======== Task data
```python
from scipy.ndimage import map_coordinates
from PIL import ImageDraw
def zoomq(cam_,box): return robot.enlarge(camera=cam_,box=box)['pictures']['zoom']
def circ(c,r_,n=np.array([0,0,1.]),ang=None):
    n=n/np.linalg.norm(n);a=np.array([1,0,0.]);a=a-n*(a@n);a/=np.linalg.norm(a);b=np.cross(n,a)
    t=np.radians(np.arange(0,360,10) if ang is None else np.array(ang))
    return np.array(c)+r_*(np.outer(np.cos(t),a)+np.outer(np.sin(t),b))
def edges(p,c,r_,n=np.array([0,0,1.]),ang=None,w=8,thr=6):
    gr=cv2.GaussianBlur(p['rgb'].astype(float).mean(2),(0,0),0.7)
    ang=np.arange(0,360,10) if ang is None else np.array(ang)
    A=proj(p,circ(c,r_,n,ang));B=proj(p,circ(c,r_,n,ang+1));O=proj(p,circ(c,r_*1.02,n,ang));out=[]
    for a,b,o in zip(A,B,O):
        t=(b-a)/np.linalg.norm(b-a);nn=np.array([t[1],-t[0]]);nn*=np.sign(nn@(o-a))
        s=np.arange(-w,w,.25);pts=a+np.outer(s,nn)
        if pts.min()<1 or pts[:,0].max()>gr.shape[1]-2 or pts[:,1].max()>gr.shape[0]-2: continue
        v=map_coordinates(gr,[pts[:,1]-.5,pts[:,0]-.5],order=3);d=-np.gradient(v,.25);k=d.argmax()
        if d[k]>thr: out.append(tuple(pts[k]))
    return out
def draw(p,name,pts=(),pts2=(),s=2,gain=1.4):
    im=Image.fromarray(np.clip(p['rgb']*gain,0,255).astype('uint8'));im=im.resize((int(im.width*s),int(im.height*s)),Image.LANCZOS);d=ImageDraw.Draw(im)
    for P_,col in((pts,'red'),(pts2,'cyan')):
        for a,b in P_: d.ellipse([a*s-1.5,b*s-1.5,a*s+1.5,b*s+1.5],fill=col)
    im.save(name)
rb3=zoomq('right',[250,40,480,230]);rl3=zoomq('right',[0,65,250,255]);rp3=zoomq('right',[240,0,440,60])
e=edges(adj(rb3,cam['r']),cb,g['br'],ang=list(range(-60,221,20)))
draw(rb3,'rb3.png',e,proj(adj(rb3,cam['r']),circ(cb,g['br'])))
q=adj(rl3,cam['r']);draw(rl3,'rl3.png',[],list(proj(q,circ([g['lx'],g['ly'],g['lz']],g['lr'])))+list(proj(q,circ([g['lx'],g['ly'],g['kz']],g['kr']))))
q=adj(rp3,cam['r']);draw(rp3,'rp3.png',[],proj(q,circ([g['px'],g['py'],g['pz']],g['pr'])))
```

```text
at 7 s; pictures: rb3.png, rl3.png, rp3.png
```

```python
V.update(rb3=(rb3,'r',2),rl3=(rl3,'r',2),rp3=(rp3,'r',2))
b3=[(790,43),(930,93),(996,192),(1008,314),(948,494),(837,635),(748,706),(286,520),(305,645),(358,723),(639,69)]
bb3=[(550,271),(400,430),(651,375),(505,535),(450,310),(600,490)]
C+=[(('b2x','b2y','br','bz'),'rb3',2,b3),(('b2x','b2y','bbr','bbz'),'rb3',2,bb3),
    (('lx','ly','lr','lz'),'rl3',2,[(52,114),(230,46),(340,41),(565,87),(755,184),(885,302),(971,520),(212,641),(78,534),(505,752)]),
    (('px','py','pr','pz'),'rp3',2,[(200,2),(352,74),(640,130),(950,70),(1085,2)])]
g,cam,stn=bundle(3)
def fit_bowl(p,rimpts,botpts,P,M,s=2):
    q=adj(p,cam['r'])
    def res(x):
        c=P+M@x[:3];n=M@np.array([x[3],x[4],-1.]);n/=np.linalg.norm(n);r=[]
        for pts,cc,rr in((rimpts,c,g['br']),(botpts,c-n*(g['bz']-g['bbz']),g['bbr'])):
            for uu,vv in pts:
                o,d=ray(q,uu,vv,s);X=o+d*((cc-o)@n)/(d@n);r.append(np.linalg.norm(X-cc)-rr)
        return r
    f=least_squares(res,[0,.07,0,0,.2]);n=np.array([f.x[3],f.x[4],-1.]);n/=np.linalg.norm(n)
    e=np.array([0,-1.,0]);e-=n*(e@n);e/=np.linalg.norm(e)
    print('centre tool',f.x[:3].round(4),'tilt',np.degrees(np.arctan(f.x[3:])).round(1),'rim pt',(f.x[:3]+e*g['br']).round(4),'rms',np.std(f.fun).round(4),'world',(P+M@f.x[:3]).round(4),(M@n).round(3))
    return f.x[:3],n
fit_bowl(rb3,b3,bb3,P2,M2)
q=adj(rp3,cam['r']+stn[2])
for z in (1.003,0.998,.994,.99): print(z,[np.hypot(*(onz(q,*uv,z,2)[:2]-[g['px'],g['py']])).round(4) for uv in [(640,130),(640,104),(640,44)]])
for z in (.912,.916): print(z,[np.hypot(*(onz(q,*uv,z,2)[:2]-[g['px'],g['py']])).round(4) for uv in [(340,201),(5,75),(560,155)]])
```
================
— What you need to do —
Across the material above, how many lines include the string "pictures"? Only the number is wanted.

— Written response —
2